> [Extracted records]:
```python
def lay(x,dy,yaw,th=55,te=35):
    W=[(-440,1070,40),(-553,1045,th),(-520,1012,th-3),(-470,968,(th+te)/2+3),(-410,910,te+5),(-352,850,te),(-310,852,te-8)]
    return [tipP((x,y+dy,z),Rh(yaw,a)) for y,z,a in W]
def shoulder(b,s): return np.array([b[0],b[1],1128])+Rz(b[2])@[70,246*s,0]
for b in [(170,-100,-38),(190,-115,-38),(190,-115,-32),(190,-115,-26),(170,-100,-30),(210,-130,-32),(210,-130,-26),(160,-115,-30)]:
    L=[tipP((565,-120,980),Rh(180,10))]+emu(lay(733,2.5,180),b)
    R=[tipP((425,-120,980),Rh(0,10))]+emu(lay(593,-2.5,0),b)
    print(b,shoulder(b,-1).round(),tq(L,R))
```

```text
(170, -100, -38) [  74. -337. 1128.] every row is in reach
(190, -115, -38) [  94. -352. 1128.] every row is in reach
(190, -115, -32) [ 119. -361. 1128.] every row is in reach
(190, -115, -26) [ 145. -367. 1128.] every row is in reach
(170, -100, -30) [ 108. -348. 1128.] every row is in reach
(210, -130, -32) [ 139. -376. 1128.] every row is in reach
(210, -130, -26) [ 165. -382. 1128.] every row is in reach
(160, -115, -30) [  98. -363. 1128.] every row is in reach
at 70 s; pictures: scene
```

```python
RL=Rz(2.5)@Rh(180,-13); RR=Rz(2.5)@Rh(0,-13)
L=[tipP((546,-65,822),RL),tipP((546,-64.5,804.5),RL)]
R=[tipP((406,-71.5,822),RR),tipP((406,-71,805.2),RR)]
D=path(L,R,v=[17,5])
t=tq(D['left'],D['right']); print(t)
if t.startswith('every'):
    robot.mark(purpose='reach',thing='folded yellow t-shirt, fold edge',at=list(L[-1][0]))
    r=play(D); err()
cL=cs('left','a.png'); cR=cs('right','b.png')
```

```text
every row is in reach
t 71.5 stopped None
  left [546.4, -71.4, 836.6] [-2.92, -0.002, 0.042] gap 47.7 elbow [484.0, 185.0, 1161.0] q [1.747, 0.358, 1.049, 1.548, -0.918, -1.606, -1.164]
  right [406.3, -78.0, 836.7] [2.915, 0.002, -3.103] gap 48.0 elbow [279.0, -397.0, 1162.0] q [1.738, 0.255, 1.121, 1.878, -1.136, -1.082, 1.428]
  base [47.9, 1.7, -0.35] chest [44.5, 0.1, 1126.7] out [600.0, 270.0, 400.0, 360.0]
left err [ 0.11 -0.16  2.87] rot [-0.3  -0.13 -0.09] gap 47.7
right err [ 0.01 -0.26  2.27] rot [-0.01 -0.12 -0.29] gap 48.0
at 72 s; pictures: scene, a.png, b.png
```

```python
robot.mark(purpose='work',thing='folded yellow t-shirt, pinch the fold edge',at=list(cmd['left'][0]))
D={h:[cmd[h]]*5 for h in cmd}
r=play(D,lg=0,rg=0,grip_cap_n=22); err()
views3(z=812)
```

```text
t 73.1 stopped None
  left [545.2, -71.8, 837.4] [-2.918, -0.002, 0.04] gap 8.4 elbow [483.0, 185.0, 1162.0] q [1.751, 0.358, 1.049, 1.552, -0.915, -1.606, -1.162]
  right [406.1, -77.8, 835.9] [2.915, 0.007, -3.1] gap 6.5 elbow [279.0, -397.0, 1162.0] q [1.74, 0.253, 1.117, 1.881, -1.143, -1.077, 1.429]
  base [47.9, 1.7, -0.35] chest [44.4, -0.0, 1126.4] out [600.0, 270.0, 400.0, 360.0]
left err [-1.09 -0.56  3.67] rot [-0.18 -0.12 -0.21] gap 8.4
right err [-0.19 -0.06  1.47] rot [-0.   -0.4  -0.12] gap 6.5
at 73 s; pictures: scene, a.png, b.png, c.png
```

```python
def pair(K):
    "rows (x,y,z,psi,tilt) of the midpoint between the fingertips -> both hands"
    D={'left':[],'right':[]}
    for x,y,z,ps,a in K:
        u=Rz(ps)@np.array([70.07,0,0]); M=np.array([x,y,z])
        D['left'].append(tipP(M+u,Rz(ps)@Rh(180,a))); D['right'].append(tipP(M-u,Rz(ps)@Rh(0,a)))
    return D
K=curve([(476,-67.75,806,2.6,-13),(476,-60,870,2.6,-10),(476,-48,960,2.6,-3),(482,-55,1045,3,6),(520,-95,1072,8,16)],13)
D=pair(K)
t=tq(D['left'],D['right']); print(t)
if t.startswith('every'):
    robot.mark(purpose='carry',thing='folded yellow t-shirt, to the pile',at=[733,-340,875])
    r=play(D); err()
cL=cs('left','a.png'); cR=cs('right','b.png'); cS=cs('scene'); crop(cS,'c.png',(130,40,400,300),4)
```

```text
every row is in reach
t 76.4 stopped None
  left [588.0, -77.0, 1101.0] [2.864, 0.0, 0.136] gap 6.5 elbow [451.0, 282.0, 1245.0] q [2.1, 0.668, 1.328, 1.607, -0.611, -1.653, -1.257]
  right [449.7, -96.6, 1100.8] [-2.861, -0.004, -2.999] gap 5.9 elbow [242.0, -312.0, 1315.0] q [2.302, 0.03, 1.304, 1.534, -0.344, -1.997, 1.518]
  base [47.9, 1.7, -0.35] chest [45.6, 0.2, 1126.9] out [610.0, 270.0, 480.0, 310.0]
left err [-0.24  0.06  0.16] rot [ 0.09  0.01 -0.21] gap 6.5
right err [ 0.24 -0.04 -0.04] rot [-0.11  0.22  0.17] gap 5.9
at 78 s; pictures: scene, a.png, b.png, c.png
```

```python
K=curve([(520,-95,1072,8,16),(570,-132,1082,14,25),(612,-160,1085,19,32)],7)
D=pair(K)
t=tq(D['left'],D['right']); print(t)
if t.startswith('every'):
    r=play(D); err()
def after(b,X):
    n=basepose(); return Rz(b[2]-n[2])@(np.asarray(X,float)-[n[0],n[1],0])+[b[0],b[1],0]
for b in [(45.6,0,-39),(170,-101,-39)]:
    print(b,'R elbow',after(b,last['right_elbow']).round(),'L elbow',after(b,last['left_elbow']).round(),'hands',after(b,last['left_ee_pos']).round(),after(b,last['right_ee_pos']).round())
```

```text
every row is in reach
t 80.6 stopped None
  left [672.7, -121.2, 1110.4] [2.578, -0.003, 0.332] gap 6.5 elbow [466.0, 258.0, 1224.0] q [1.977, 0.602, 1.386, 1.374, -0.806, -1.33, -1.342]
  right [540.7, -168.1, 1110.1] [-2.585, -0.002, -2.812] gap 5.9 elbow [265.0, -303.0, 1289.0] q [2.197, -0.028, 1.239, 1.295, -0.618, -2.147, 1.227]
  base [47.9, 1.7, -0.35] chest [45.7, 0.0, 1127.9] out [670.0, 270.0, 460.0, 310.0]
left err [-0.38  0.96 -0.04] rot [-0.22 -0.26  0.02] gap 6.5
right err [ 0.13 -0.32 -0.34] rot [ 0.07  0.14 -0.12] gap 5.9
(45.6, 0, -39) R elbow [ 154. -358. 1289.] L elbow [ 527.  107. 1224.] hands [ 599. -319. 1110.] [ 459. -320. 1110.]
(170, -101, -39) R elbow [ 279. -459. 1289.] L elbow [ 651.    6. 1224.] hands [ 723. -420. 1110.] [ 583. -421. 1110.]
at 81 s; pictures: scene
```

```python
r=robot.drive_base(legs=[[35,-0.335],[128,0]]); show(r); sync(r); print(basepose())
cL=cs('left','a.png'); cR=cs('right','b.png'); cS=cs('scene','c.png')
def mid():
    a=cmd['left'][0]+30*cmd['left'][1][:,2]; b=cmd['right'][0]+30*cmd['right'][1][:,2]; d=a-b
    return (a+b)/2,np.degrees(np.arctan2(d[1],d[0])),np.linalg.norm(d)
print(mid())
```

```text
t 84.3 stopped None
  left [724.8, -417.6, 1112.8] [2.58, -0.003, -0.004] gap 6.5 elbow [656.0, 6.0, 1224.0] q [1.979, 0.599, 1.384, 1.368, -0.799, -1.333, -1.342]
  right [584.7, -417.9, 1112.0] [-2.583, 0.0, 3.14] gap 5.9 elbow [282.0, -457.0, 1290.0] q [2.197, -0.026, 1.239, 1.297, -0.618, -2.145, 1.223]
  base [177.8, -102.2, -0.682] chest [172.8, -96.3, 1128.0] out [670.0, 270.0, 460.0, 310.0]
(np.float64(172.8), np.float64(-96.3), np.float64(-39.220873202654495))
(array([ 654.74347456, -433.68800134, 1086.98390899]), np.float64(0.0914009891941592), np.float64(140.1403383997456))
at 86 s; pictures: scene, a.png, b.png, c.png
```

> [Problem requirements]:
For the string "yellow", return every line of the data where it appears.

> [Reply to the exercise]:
    robot.mark(purpose='reach',thing='folded yellow t-shirt, fold edge',at=list(L[-1][0]))
robot.mark(purpose='work',thing='folded yellow t-shirt, pinch the fold edge',at=list(cmd['left'][0]))
    robot.mark(purpose='carry',thing='folded yellow t-shirt, to the pile',at=[733,-340,875])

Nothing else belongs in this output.